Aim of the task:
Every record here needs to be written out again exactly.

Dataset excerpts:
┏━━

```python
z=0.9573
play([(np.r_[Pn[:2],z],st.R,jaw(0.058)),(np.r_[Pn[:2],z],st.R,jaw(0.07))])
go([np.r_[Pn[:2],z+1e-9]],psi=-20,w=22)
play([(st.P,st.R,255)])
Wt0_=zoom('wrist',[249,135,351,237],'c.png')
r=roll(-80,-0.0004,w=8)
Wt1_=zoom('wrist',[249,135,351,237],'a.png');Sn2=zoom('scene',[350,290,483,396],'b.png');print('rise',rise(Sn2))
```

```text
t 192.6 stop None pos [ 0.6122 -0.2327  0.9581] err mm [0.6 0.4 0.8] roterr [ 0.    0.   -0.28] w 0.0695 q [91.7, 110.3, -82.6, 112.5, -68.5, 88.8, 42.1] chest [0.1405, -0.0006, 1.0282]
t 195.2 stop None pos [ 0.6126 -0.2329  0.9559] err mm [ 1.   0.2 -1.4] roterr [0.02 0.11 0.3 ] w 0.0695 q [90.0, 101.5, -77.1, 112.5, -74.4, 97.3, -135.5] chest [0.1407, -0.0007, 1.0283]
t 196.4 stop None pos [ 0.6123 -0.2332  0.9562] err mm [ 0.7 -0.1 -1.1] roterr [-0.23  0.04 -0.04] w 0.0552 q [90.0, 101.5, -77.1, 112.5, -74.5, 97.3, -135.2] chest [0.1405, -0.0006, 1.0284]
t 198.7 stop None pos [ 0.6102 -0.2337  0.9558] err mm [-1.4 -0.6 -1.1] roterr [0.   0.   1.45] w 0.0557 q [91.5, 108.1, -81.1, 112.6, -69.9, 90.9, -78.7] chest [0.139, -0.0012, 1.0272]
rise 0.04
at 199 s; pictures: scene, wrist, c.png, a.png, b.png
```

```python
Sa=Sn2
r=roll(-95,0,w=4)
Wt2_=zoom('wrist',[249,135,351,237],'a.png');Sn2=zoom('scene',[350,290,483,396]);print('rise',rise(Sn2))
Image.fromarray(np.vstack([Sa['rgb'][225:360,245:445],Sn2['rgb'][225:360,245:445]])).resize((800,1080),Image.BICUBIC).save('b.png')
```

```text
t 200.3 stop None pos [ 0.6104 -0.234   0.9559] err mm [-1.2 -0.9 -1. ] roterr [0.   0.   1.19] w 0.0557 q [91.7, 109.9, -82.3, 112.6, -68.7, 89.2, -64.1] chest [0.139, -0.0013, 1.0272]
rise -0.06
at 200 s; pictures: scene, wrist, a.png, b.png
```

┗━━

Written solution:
```python
z=0.9573
play([(np.r_[Pn[:2],z],st.R,jaw(0.058)),(np.r_[Pn[:2],z],st.R,jaw(0.07))])
go([np.r_[Pn[:2],z+1e-9]],psi=-20,w=22)
play([(st.P,st.R,255)])
Wt0_=zoom('wrist',[249,135,351,237],'c.png')
r=roll(-80,-0.0004,w=8)
Wt1_=zoom('wrist',[249,135,351,237],'a.png');Sn2=zoom('scene',[350,290,483,396],'b.png');print('rise',rise(Sn2))
```

```text
t 192.6 stop None pos [ 0.6122 -0.2327  0.9581] err mm [0.6 0.4 0.8] roterr [ 0.    0.   -0.28] w 0.0695 q [91.7, 110.3, -82.6, 112.5, -68.5, 88.8, 42.1] chest [0.1405, -0.0006, 1.0282]
t 195.2 stop None pos [ 0.6126 -0.2329  0.9559] err mm [ 1.   0.2 -1.4] roterr [0.02 0.11 0.3 ] w 0.0695 q [90.0, 101.5, -77.1, 112.5, -74.4, 97.3, -135.5] chest [0.1407, -0.0007, 1.0283]
t 196.4 stop None pos [ 0.6123 -0.2332  0.9562] err mm [ 0.7 -0.1 -1.1] roterr [-0.23  0.04 -0.04] w 0.0552 q [90.0, 101.5, -77.1, 112.5, -74.5, 97.3, -135.2] chest [0.1405, -0.0006, 1.0284]
t 198.7 stop None pos [ 0.6102 -0.2337  0.9558] err mm [-1.4 -0.6 -1.1] roterr [0.   0.   1.45] w 0.0557 q [91.5, 108.1, -81.1, 112.6, -69.9, 90.9, -78.7] chest [0.139, -0.0012, 1.0272]
rise 0.04
at 199 s; pictures: scene, wrist, c.png, a.png, b.png
```

```python
Sa=Sn2
r=roll(-95,0,w=4)
Wt2_=zoom('wrist',[249,135,351,237],'a.png');Sn2=zoom('scene',[350,290,483,396]);print('rise',rise(Sn2))
Image.fromarray(np.vstack([Sa['rgb'][225:360,245:445],Sn2['rgb'][225:360,245:445]])).resize((800,1080),Image.BICUBIC).save('b.png')
```

```text
t 200.3 stop None pos [ 0.6104 -0.234   0.9559] err mm [-1.2 -0.9 -1. ] roterr [0.   0.   1.19] w 0.0557 q [91.7, 109.9, -82.3, 112.6, -68.7, 89.2, -64.1] chest [0.139, -0.0013, 1.0272]
rise -0.06
at 200 s; pictures: scene, wrist, a.png, b.png
```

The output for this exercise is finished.